Sustainable Investing and Tech are where it’s at

The macro picture for 2026 is clear: sustainable investing and technology-driven growth are converging to create a larger, more durable opportunity set for investors. Asia‑Pacific and Europe are being identified as the primary engines of that momentum, driven by rising green finance, record sustainable debt issuance, stronger governance and an accelerating wave of AI adoption.

Why this matters for Mana Tupu Venture Fund

BNP Paribas November report highlights that AI and tech-led productivity improvements will continue to lift technology company earnings into 2026, while green finance and decarbonisation efforts create persistent demand for climate-aligned solutions.

Mana Tupu’s focus on Agritech, Fintech and Green Tech sits at the intersection of those two dominant themes, with significant productivity gains expected from AI and structural capital flows into sustainability. Innovators that combine sector expertise (e.g., precision ag with AI; payments infrastructure with embedded green finance) are likely to capture disproportionate upside as corporates and asset owners rotate capital toward climate and tech solutions.

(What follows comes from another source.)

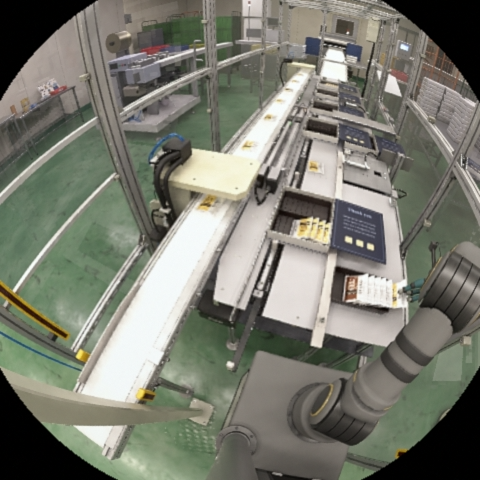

Why this matters for Mana Tupu Income Fund

  • Sustainability as yield support: BNP Paribas expects record sustainable debt issuance and growing asset-owner demand for sustainable funds, which strengthens the liquidity and issuance pipelines for green bonds and sustainability-linked instruments.
  • Income Fund positioning: Embedding ESG fundamentals and green finance in the Income Fund is not only values-aligned, it’s a pragmatic income strategy: higher-quality issuers, improving governance, and dedicated green financings can enhance yield stability and reduce transition risk in fixed-income sleeves.

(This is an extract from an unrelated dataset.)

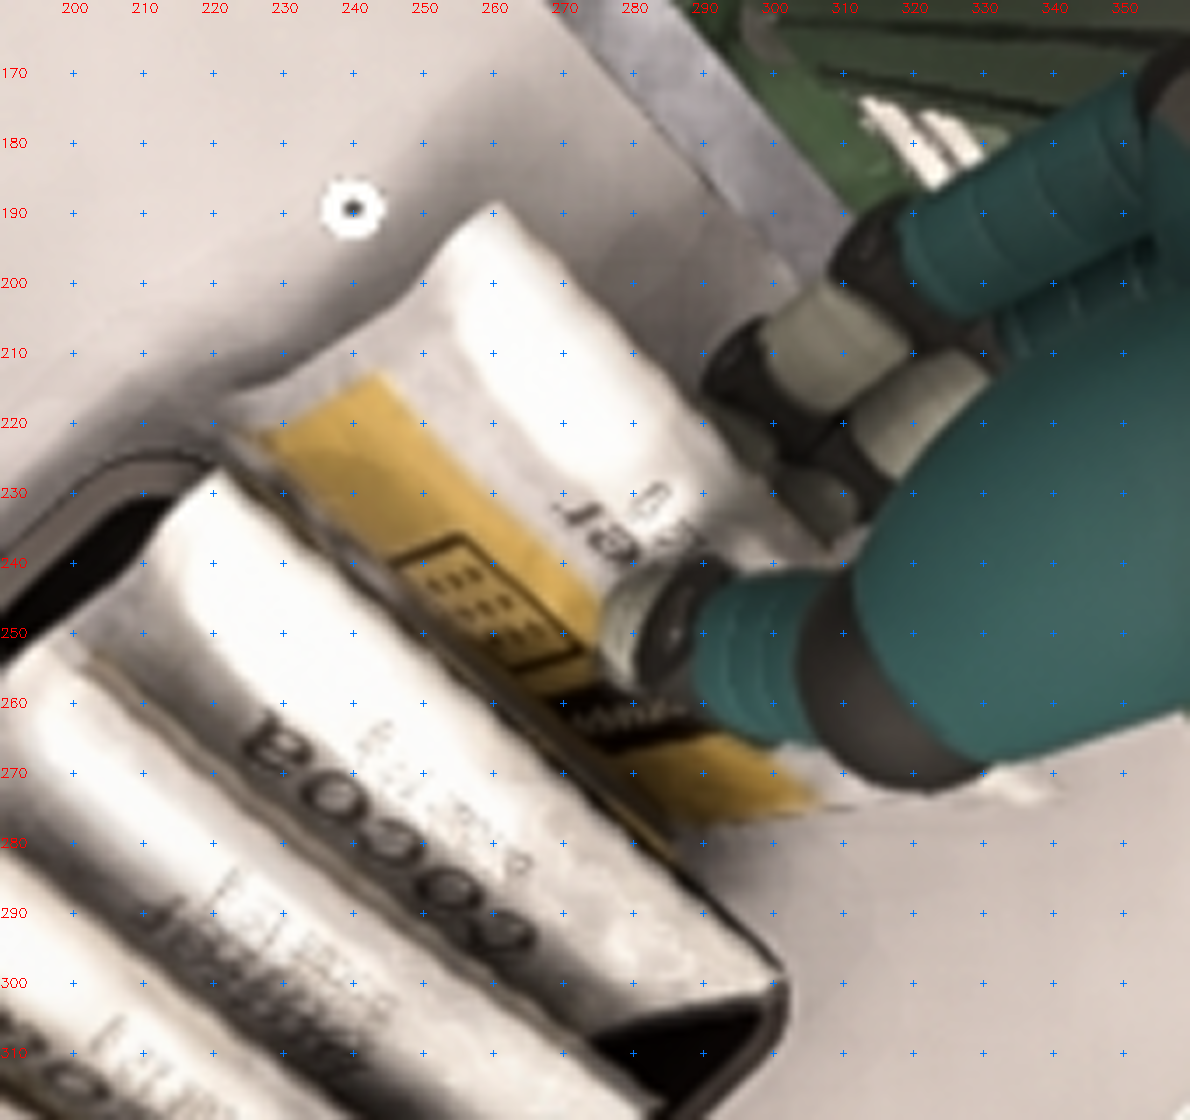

Practical portfolio implications

  1. Bias toward hybrid innovators

    • Prioritise investments that couple AI-driven efficiency with measurable emissions or resource-reduction outcomes (e.g., precision irrigation that reduces input spend and water footprint). This captures both technology multiple and sustainability premium.
  2. Expand green debt allocation

    • Increase exposure to high-quality green bonds and sustainability-linked loans, given expected growth in issuance and stronger market demand.
  3. Active due diligence on governance and counterparty risk

    • Asia‑Pacific offers disproportionate opportunity but variable governance standards; Intensify ESG and operational diligence in the region to protect downside and maximise upside.

How we’re already operationalising this at Mana Tupu

  • Deal screening: Explicit filters for AI enablement + measurable sustainability outcomes in our venture pipeline scoring.
  • Credit policy: Income Fund investments that prioritise sustainability-linked covenants.
  • Partnerships: Accelerating relationships with regional green investment platforms and sustainability verification providers to secure preferential access and clearer impact measurement.

Summary

The BNP Paribas outlook reinforces Mana Tupu’s strategy: place capital where technology and sustainability meet. That’s exactly where our Venture Fund and Income Fund are building positions — companies and instruments that offer both growth potential and responsible income. We will continue to refine our screening, diligence and reporting so investors capture the opportunity BNP Paribas describes while managing the new set of risks that come with rapid technological and green transition.